Kamis 09 Apr 2015 23:09 WIB

AJI: Pencabutan Pemblokiran Saja tidak Cukup

Rep: C14/ Red: Ichsan Emrald Alamsyah
Protes netizen atas pemblokiran situs media Islam.
Foto: facebook
Protes netizen atas pemblokiran situs media Islam.

REPUBLIKA.CO.ID, JAKARTA – Kementerian Komunikasi dan Informatika (Kemenkominfo) telah memasukkan 12 situs media Islam yang sebelumnya diblokir ke dalam normalisasi. Artinya, situs-situs tersebut dalam waktu dekat akan dicabut dari status pemblokiran, meski dengan pengawasan.
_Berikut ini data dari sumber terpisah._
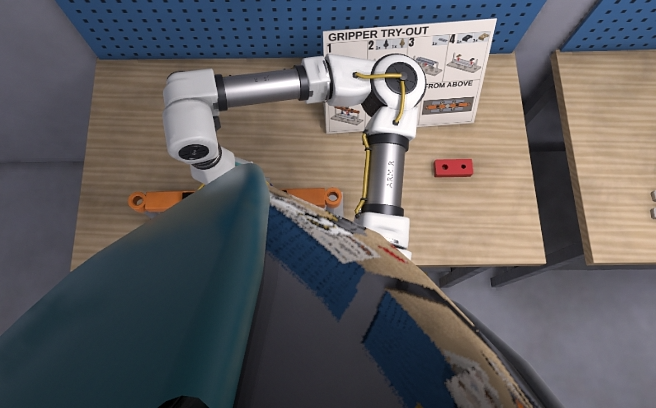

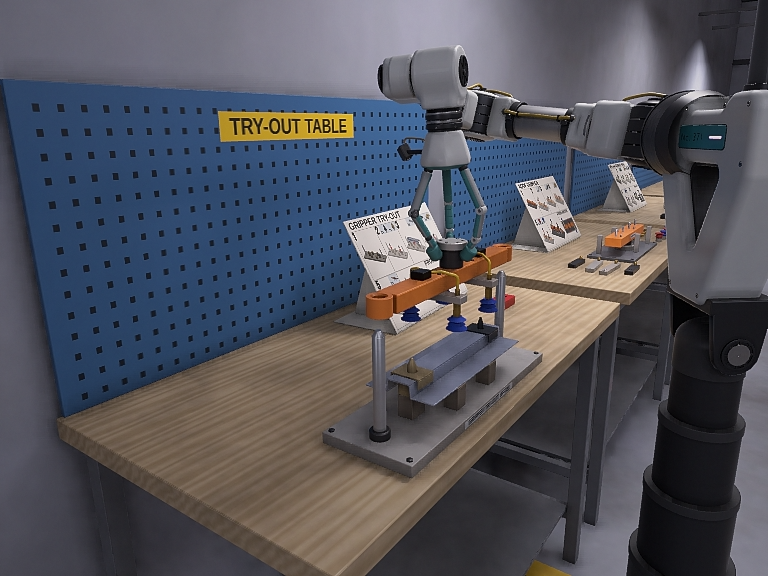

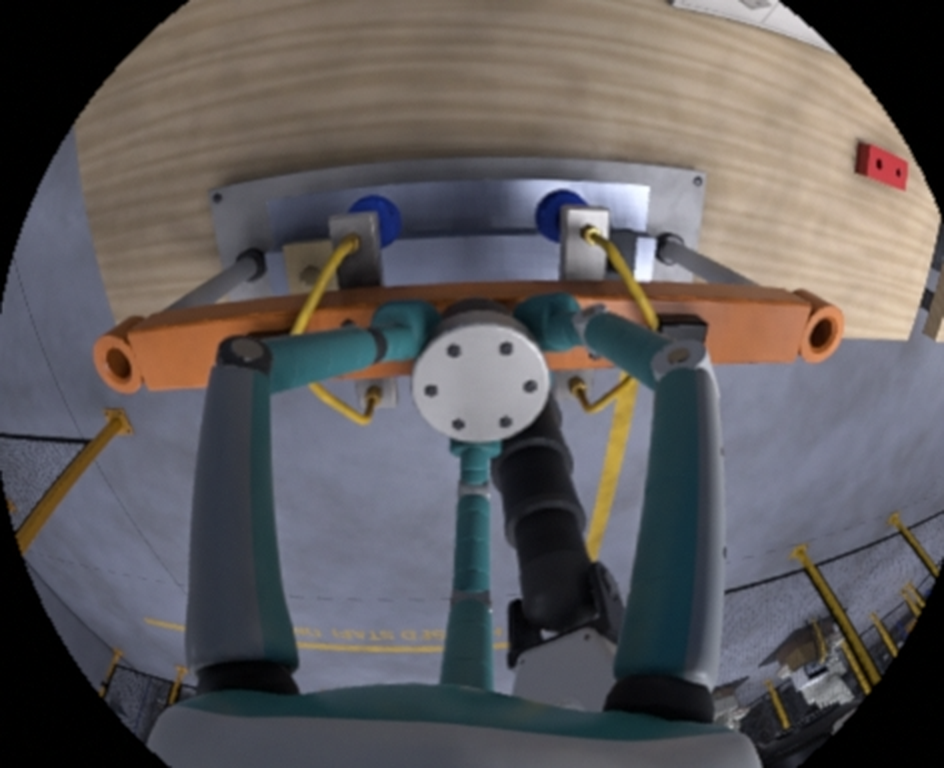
Terkait itu, Ketua Umum Aliansi Jurnalis Independen (AJI) Suwarjono menilai, pencabutan blokir saja tidak cukup. Suwarjono menegaskan, pemerintah seharusnya lebih berhati-hati dalam memblokir sebuah situs atau media penyalur ekspresi lainnya.

Bahkan, lanjut Suwarjono, pihaknya mendesak agar pemblokiran tidak lagi dilakukan pemerintah. Akan tetapi, pemblokiran mesti merupakan hasil putusan pengadilan.

“Sebenarnya AJI sampai saat ini mendorong agar proses pemblokiran itu tidak dilakukan oleh Kemenkominfo. Karena Kemenkominfo tidak mempunyai landasan hukum yang cukup kuat untuk memblokir. Ini bukan hanya soal konten tapi aspek legalitas pemblokiran,” tutur Suwarjono saat dihubungi, Kamis (9/4) di Jakarta.

Suwarjono menjelaskan, dengan cara pengadilan, pemblokiran sebuah media bisa meruangkan banding. Sehingga, bila ada ketidakpuasan dari pihak yang akan diblokir, mekanismenya jelas.

Sebab, kata Suwarjono, keputusan pengadilan memiliki parameter yang jelas. “Jadi kita mendorong Kemenkominfo untuk tidak memblokir apa pun. Yang ada, upaya banding. Tidak ada gugat-menggugat putusan hakim,” ungkap dia.

Lebih jauh, Suwarjono menegaskan, bila wewenang pemblokiran masih di tangan pemerintah, rakyat bisa berpeluang dalam masalah pengekangan kebebasan berekspresi. Dengan menggunakan jalan hukum atau pemblokiran lewat putusan pengadilan, ada kemungkinan untuk mengonfirmasi secara terbuka, letak konten-konten negatif sebuah situs. Sehingga, publik dapat melihat secara jelas.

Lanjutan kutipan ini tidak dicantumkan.